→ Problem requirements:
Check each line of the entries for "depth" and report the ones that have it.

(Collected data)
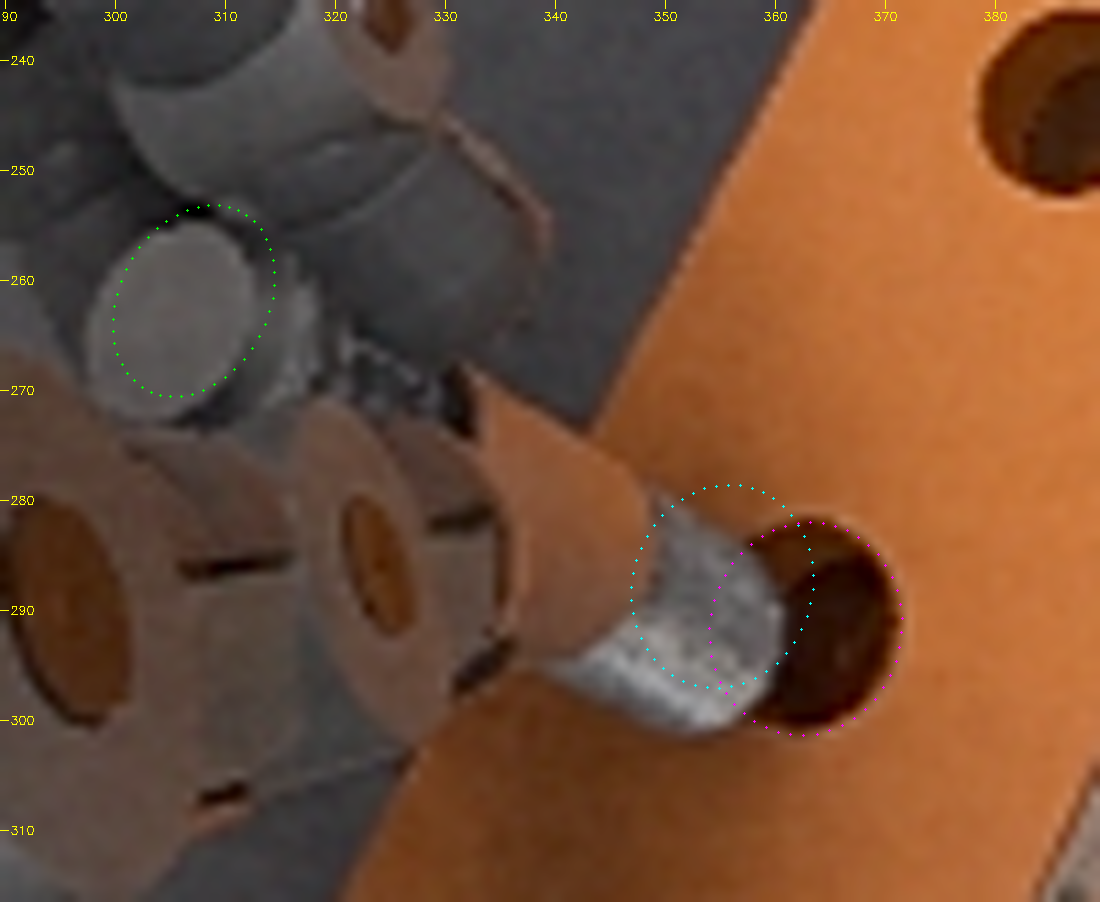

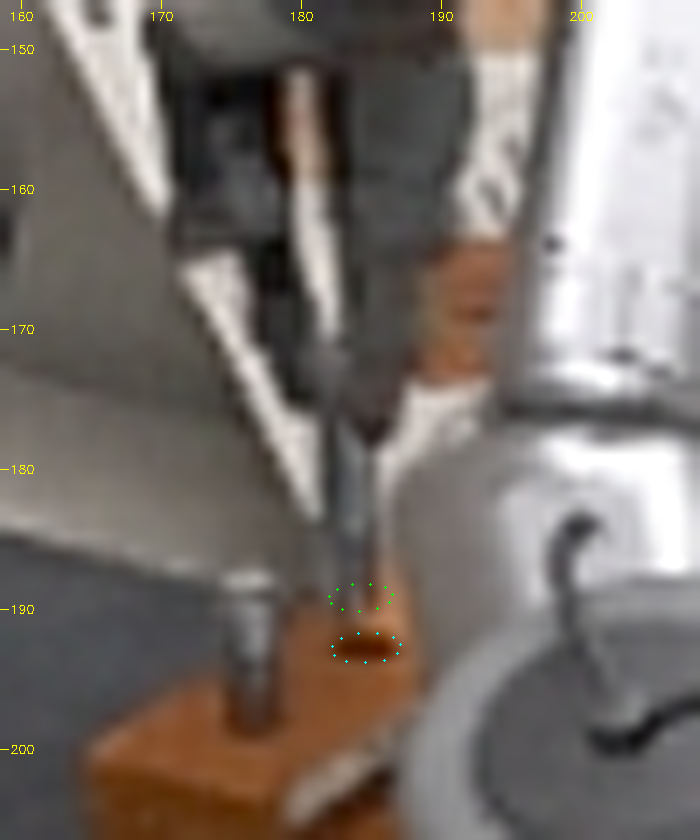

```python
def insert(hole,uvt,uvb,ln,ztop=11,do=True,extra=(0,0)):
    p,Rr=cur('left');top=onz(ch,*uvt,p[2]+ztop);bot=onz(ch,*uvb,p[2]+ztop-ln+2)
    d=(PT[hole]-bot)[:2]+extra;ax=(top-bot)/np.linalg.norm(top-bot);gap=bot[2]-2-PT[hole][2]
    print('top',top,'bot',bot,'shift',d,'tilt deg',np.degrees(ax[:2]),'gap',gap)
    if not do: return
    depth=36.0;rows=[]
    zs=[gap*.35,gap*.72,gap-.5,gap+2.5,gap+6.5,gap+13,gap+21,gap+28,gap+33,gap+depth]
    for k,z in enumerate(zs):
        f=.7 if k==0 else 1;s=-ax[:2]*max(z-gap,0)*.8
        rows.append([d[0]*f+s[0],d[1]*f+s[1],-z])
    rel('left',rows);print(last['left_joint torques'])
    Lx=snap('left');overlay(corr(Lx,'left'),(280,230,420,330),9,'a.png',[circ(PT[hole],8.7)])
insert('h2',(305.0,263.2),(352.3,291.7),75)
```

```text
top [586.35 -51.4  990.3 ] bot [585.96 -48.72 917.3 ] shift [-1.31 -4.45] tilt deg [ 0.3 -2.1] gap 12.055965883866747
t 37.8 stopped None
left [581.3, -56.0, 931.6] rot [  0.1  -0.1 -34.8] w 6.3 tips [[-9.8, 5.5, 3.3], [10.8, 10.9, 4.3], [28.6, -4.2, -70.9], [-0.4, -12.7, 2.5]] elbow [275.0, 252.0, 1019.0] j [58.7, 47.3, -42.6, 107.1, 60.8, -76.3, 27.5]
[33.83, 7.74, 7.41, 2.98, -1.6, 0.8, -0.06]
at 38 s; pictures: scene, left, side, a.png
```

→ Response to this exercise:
    depth=36.0;rows=[]
    zs=[gap*.35,gap*.72,gap-.5,gap+2.5,gap+6.5,gap+13,gap+21,gap+28,gap+33,gap+depth]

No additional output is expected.